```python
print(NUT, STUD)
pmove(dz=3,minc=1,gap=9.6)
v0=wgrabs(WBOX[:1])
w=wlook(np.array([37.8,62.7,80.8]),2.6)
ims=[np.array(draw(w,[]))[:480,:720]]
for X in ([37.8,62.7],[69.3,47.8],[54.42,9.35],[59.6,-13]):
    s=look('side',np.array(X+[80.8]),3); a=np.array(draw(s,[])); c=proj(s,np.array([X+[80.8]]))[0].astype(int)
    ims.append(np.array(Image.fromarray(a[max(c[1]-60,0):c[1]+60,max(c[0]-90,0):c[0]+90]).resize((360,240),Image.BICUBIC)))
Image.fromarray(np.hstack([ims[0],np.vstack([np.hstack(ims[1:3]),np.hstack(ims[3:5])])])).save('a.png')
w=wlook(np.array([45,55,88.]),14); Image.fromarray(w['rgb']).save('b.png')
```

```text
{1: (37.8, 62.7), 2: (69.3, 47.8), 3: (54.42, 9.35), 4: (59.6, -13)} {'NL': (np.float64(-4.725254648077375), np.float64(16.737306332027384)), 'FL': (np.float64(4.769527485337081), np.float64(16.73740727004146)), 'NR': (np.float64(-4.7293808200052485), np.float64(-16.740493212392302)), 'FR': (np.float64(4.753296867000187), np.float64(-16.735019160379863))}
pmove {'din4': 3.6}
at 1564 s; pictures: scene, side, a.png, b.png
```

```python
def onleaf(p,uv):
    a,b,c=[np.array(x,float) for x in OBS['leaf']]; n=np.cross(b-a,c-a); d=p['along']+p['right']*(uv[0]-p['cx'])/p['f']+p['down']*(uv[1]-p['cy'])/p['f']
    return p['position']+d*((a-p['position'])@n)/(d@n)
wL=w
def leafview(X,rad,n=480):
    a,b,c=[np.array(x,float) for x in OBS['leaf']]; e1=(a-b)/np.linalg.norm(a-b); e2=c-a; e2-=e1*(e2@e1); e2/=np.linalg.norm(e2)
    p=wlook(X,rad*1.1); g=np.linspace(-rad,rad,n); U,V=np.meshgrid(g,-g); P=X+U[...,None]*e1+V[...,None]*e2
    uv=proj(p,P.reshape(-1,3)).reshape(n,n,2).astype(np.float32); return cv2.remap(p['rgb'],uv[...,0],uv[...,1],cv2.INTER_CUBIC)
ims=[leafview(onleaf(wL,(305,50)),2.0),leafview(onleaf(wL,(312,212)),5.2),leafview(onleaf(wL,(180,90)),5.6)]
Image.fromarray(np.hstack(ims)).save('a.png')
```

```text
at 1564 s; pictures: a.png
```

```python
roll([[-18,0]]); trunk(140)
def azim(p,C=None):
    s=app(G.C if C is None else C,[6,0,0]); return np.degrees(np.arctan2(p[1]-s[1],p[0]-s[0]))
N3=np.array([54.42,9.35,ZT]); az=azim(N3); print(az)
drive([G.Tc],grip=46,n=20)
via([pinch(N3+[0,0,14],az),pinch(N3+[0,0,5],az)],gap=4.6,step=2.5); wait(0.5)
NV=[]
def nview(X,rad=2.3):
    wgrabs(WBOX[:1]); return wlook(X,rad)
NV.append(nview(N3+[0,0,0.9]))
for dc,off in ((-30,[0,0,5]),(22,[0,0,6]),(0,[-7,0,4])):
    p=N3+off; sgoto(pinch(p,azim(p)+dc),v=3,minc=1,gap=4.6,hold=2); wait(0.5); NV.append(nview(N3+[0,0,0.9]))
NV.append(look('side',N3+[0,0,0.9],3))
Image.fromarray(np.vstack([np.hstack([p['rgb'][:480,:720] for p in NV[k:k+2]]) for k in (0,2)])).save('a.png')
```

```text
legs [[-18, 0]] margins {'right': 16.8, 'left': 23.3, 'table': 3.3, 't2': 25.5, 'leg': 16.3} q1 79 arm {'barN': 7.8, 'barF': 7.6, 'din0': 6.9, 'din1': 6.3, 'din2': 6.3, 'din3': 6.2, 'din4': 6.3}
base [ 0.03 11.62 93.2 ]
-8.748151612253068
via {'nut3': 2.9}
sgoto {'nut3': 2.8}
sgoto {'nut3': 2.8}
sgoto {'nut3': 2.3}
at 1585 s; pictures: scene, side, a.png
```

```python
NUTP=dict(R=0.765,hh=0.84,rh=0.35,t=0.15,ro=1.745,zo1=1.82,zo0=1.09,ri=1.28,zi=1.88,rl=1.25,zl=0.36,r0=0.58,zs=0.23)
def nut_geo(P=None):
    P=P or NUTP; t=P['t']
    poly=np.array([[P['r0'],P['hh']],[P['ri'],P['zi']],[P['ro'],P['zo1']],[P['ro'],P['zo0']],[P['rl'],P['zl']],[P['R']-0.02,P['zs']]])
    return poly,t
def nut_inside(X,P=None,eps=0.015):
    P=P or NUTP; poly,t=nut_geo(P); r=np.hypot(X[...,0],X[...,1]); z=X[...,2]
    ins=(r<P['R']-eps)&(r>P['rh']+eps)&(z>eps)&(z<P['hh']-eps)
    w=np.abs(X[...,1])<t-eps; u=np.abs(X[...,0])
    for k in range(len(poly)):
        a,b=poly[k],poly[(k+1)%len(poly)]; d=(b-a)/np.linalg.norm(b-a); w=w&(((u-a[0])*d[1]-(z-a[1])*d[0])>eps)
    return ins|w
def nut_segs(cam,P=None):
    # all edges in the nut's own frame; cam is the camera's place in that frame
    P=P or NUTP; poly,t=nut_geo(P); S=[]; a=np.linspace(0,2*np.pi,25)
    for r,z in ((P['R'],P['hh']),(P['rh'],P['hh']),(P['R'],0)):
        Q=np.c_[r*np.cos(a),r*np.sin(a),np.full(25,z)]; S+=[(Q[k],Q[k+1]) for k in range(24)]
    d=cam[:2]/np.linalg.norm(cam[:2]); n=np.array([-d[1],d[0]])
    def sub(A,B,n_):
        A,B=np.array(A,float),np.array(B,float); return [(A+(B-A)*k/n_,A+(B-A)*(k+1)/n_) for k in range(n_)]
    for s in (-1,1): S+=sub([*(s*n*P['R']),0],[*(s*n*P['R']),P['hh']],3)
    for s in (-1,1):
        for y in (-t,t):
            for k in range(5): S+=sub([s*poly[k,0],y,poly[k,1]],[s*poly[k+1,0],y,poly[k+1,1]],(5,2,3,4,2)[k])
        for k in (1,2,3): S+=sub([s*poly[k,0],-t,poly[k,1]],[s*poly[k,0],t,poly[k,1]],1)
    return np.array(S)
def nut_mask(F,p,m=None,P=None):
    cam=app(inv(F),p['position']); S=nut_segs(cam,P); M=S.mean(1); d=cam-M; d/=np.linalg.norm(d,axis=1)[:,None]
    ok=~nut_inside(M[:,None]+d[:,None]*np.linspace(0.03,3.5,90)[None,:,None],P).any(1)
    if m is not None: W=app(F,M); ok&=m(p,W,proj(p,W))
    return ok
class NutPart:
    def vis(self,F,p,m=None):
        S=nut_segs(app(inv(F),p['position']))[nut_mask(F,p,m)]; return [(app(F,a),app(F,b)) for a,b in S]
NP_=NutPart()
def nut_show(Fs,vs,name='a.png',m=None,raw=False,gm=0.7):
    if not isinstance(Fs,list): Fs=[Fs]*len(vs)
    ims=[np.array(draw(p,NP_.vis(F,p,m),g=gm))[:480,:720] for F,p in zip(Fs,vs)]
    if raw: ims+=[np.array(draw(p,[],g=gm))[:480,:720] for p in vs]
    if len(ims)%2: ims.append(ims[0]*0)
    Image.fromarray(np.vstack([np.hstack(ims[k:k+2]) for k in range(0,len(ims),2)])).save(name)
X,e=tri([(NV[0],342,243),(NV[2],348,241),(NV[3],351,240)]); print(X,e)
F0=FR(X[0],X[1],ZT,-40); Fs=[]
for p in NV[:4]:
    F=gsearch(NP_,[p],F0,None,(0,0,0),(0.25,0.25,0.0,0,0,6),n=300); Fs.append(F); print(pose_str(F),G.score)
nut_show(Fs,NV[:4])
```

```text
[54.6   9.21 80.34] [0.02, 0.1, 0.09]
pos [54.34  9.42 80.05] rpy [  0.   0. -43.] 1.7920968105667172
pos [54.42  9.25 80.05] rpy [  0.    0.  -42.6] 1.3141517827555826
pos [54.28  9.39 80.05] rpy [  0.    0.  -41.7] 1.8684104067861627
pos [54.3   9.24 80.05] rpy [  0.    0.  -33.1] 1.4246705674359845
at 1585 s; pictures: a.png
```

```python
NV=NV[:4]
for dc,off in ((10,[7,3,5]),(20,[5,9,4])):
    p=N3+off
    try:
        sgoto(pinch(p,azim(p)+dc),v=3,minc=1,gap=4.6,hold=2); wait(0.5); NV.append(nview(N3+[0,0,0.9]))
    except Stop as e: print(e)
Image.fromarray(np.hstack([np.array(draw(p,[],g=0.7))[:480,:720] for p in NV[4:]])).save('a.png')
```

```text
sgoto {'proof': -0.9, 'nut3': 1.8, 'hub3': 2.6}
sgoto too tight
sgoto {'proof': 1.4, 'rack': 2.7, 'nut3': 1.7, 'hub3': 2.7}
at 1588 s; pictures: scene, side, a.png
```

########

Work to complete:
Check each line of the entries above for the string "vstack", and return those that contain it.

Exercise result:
Image.fromarray(np.hstack([ims[0],np.vstack([np.hstack(ims[1:3]),np.hstack(ims[3:5])])])).save('a.png')
Image.fromarray(np.vstack([np.hstack([p['rgb'][:480,:720] for p in NV[k:k+2]]) for k in (0,2)])).save('a.png')
    Image.fromarray(np.vstack([np.hstack(ims[k:k+2]) for k in range(0,len(ims),2)])).save(name)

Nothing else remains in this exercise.